И вот Вторая пришла во всей своей смертоносности, пришла, чтобы помочь своему герою справиться с тем, кто сумел запугать Дамело-младшего, отравить его разум — да на всю жизнь сразу.
— Почему бы тебе не войти к Хозяину первой, дорогая? — предлагает Дамело-старший. Уже не мальчик, но муж, привыкший распоряжаться чужими судьбами, рисковать чужими жизнями.
— Как скажешь. — Горгона не язвит, не прекословит, подумать только!
— Нет! — Зато Сталкер, как всегда, не соглашается. Или не слышит, не понимает слов Дамело — тоже как всегда. — Этот гад должен знать, за что умирает.
Миктлантекутли закрывает лицо рукой и тихо смеется в собственную ладонь. Ребенок, сущий ребенок! Верит в возможность пристыдить создателя демонов, создателя самого сатаны. Надеется отыскать в душе Хозяина столько гнева, не обращенного вовне, чтобы его хватило на обращение вовнутрь, на муки совести перед гибелью. И забывает, кто ее новый друг — он же друг детства, он же князь ада, он же повелитель берегов, в которых плещет Море милосердия и крупинкой соли тонет в его водах Остров жертв, остров памяти.

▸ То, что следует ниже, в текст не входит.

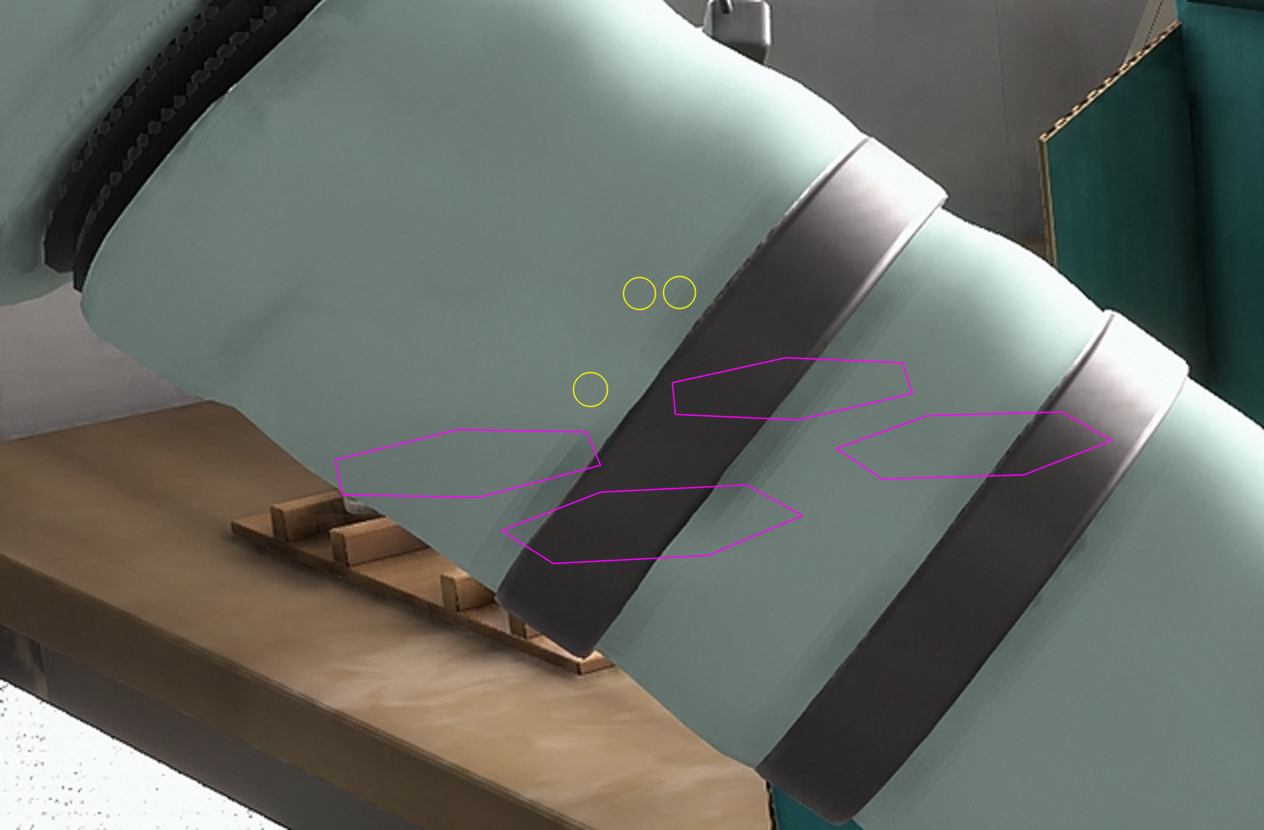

— Я ему напомню. Потом, — обещает Дамело. — Поверь, он раскается.
Это его новая работа — учить каяться тех, кто виртуозно избегает себя. Возвращать их к себе с извилистых дезертирских путей. Не самая простая и не самая интересная работа, напоминает возню психоанатилика с особо запущенным пациентом. Однако пациенты Миктлантекутли имеют все шансы выздороветь, ведь ресурсы их мозгоправа, как и их собственные, бесконечны.

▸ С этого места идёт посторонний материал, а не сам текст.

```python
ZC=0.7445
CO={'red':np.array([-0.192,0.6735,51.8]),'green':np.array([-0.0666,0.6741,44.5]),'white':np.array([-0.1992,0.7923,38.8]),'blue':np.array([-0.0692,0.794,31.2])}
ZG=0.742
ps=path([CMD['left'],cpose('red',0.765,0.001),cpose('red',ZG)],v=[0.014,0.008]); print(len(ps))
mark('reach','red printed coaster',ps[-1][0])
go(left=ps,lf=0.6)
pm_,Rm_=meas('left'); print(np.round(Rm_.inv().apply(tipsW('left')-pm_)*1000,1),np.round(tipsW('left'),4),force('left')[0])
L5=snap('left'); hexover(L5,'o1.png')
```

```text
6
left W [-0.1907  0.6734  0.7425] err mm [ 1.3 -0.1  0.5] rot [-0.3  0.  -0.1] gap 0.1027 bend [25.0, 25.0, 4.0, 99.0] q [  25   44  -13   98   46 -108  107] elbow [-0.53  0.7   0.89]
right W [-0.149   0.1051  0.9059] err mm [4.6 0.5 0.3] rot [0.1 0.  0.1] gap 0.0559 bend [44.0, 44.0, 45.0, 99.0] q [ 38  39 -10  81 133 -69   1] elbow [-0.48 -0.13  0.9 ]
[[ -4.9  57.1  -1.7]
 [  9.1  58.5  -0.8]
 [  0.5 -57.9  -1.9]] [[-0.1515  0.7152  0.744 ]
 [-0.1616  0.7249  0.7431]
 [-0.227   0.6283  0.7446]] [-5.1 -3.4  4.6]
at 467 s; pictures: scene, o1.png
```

И все равно сатир и дриада хотят, очень хотят встретиться со своим кукловодом, с повелителем их маленьких жизней. Владыка Миктлана чувствует, как мальчишкой завладевает знакомый жар, как мир окрашивается красным, будто Дамело-младший разъяренное животное, хотя всего пару минут назад тот был спокоен. Вот он, упоительный момент, когда ты способен на что угодно. Голос, звучащий в твоем мозгу, подначивает: ай-яй-яй, принцессу обидели! хочешь отомстить? хочешь уничтожить обидчика? так сделай это, слабак, неудачник, ничтожество! сделай!
Дамело-старший слышал этот голос не раз. И делал, погружаясь в алый океан гнева. Но пока индеец был живым среди живых, он учился непослушанию, непослушанию и опять-ты-это-делаешь-непослушанию. Выучился сохранять внутреннюю сосредоточенность танцора, не замечать, кто там разговаривает с ним внутри его головы. Сопротивляться императивным галлюцинациям оказалось немногим трудней, чем не слушаться родителей, Сталкера, друзей и близких, желавших молодому кечуа добра. Лучше было слушать и слушаться жестоких богов, которым не до своего последыша, а порой и не до среднего мира, мира людей.

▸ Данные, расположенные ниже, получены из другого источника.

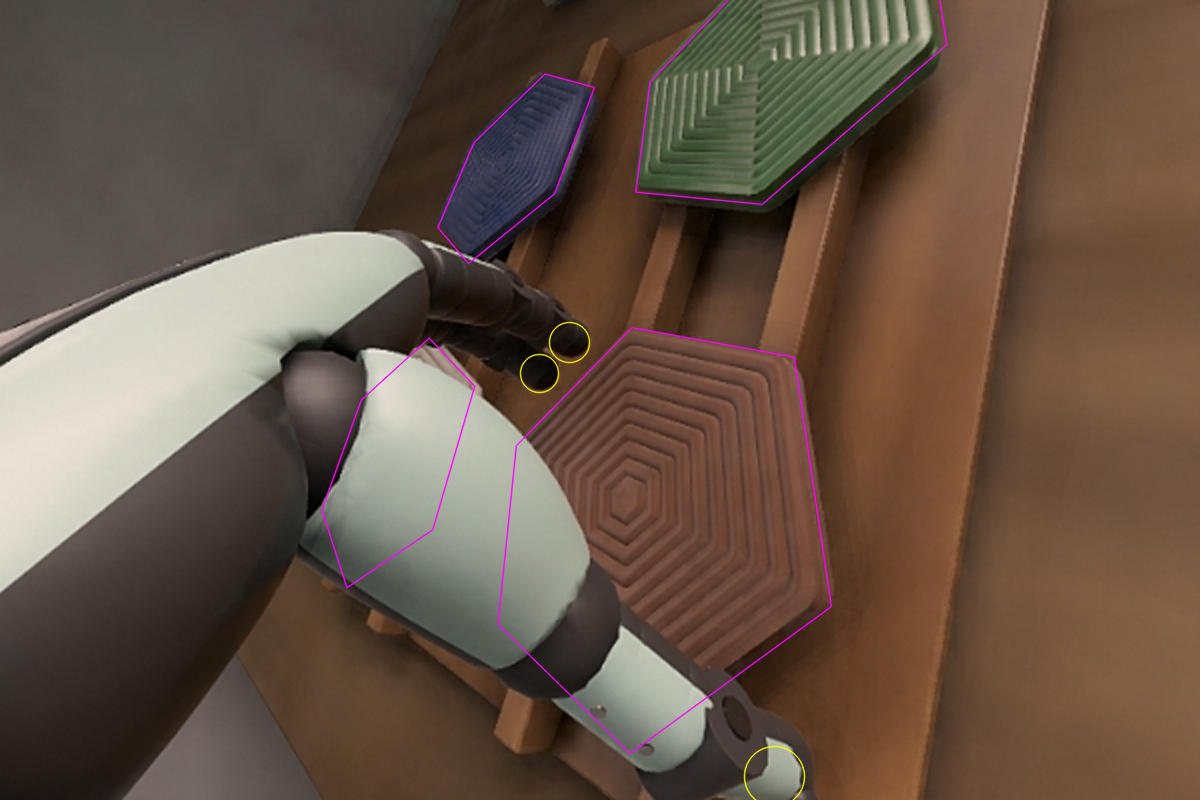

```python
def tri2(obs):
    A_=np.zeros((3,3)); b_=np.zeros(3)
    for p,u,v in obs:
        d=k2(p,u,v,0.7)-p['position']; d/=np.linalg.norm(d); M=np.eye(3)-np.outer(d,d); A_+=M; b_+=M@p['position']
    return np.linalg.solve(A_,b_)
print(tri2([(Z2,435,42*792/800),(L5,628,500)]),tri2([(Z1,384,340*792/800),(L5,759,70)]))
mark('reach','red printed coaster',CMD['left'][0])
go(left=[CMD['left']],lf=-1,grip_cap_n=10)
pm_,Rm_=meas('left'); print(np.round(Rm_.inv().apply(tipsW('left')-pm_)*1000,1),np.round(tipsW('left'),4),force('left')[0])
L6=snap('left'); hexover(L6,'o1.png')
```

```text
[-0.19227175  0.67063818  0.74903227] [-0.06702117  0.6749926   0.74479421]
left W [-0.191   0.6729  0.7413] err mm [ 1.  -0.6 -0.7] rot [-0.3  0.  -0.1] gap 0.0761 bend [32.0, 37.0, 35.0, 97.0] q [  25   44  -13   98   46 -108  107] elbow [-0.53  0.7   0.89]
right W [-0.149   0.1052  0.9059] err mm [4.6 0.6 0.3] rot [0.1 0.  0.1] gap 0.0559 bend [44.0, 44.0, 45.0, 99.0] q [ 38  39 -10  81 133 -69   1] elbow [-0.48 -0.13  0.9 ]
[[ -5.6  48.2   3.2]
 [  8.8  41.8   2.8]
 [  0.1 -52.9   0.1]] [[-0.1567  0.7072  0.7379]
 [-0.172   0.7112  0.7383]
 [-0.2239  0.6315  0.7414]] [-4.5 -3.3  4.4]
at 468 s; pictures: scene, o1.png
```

Хотя пренебрежительное молчание Инти тоже вызывало гнев и досаду — вплоть до желания запечь кого-нибудь в пирог. Живьем, словно в песенке про двадцать четыре неслуха, со временем подмененных живыми дроздами.
— Сделай это, сынок. Сделай! Будь тем психом, которым я тебя считаю! — кричал в его голове Хозяин. Голос и сейчас кричит, только молодой кечуа, выучившись непослушанию, разучился слышать. А зря. Иначе заметил бы: тембр у провокатора другой. Женский.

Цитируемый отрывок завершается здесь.